Orin's recent post helpfully clarifies some of the relevant issues in the debate over judicial "empathy." I completely agree with Orin that some cases require judges to be aware of a litigant's mental state. For example, a case alleging illegal intentional race discrimination requires judges to assess evidence indicating whether or not the defendant really did intend to discriminate. As Orin notes, hardly any one denies this.
I. Empathy Goes Beyond Merely Understanding a Litigant's Mental State.
Many of those advocating "empathy" as a tool for judicial decision-making define the term far more broadly. "Putting oneself in another's shoes" - the conventional metaphor for empathy - entails a lot more than simply knowing what the other person thinks or feels. For example, I am aware that a committed anti-Semite hates and fears Jews. In that very limited sense, I might be said to empathize with him. However, I cannot feel his emotions as if they were my own, because they diverge too much from my worldview. Although I can understand the content of his beliefs, I cannot really put myself in his shoes.
To take a more immediately relevant example, consider the Lily Ledbetter case, which many advocates of judicial empathy point to as the paradigmatic instance of insufficient empathy by the conservative justices. Surely those justices understood that Ledbetter felt frustrated and perhaps angry when judges ruled that her sex discrimination claim was barred by the statute of limitations. They also likely realized that she believed she was the victim of an injustice. One would have to be a fool not to see these things.
When critics of the Ledbetter decision claim that the conservative justices lacked "empathy" for the plaintiff, they mean not that the conservative justices were unaware of her feelings, but that they failed to identify with them sufficiently. As Barack Obama recently put it, "the quality of empathy" he looks for in judges includes "understanding and identifying with people's hopes and struggles, as an essential ingredient for arriving at just decisions and outcomes" [emphasis added]. Advocates of judicial empathy claim not only that judges sometimes must determine the mental states of litigants, but also show sympathetic "identification" with them. At the very least, they want judges to put themselves in litigant's shoes to a far greater extent than merely knowing what the litigants think or feel. And they want that kind of empathy to be a basis for judicial decisions in some important cases.

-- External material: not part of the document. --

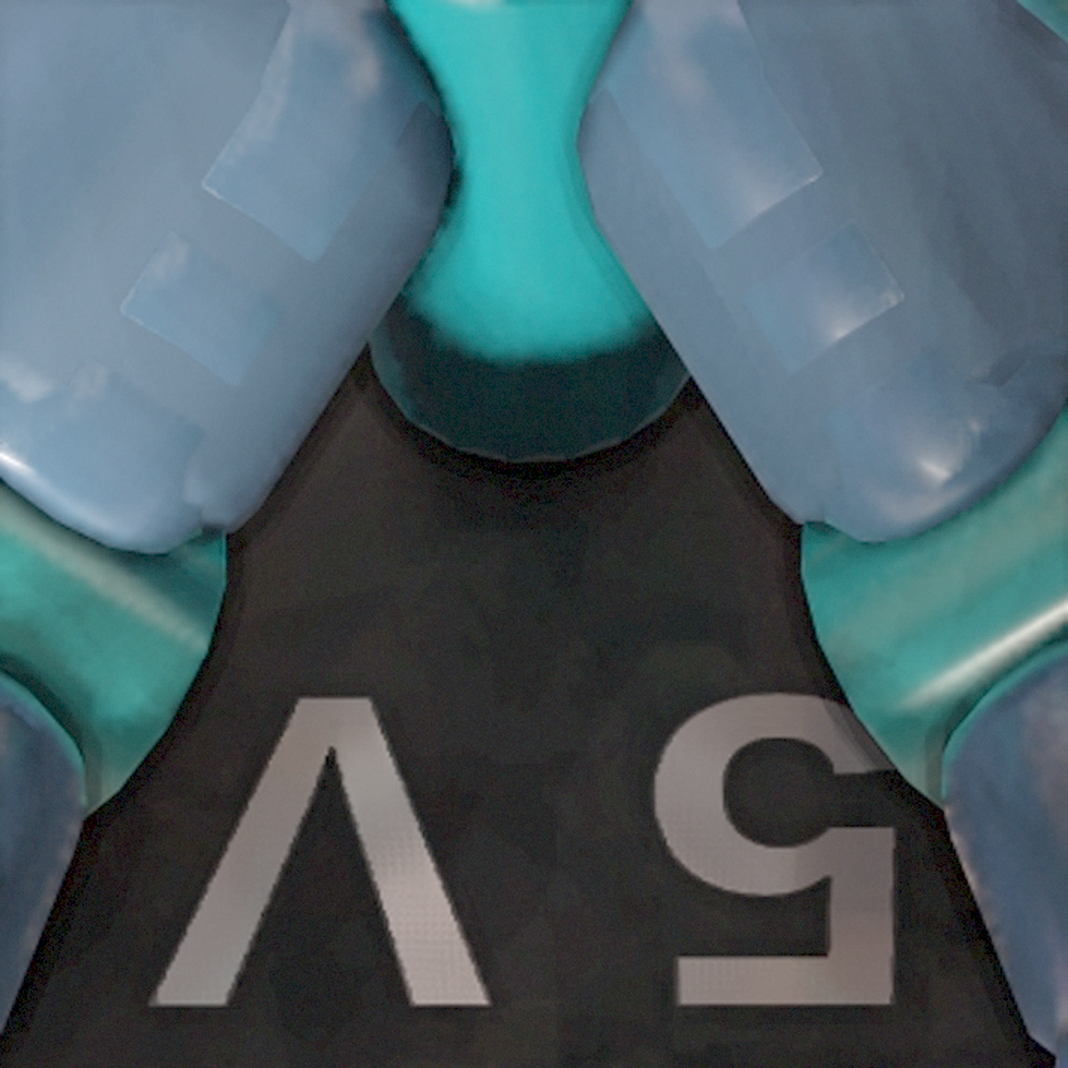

It is this position that I consider vulnerable to the objections I raised in my Los Angeles Times exchange with Erwin Chemerinsky. In my view, reliance on empathy tends to introduce dangerous biases and often leads to less accurate assessment of relevant empirical questions than the use of more analytical methods. I consider it inevitable that most judges - and most people - feel greater empathy for those most like themselves. Thus, abjuring reliance on empathy is essential if judges are to make impartial decisions, as is their duty in a legal system based on the rule of law.
II. Empathy and the Assessment of "Real-World Impact."
Finally, I may disagree somewhat with Orin's claim that the use of empathy is needed in cases where "[t]he applicable legal standard may call on the judge to try to assess the real-world impact of a particular practice on a person or group of people." If Orin means merely that such assessments sometimes require knowledge of those people's mental states, I don't think there is any dispute between us. But, as discussed above, that is not the kind of "empathy" that Obama and others have in mind.
"Assessments of real-world impact" do not require the use of empathy in the broader sense meant by Obama. To the contrary, such assessments are better conducted by means of systematic analysis that abjures personal identification with the litigants as much as possible. For example, social scientists often conduct rigorous studies that usefully analyze the effects of policies on people whom they do not know and have little empathy with. By contrast, as I tried to explain in the LA Times debate, relying on empathy is likely to actually blind judges to the less immediately obvious indirect effects of a decision.
In sum, no serious commentator denies that judges sometimes need to be aware of the mental states of litigants. The question is whether they should base important decisions on a form of "empathy" that goes well beyond that.
UPDATE: Just to be clear, it is not my purpose to defend the Ledbetter decision. I don't know enough about the relevant legal issue to have any strong opinion on whether it was correctly decided. I do think that it should have been decided without relying on empathetic identification with either side.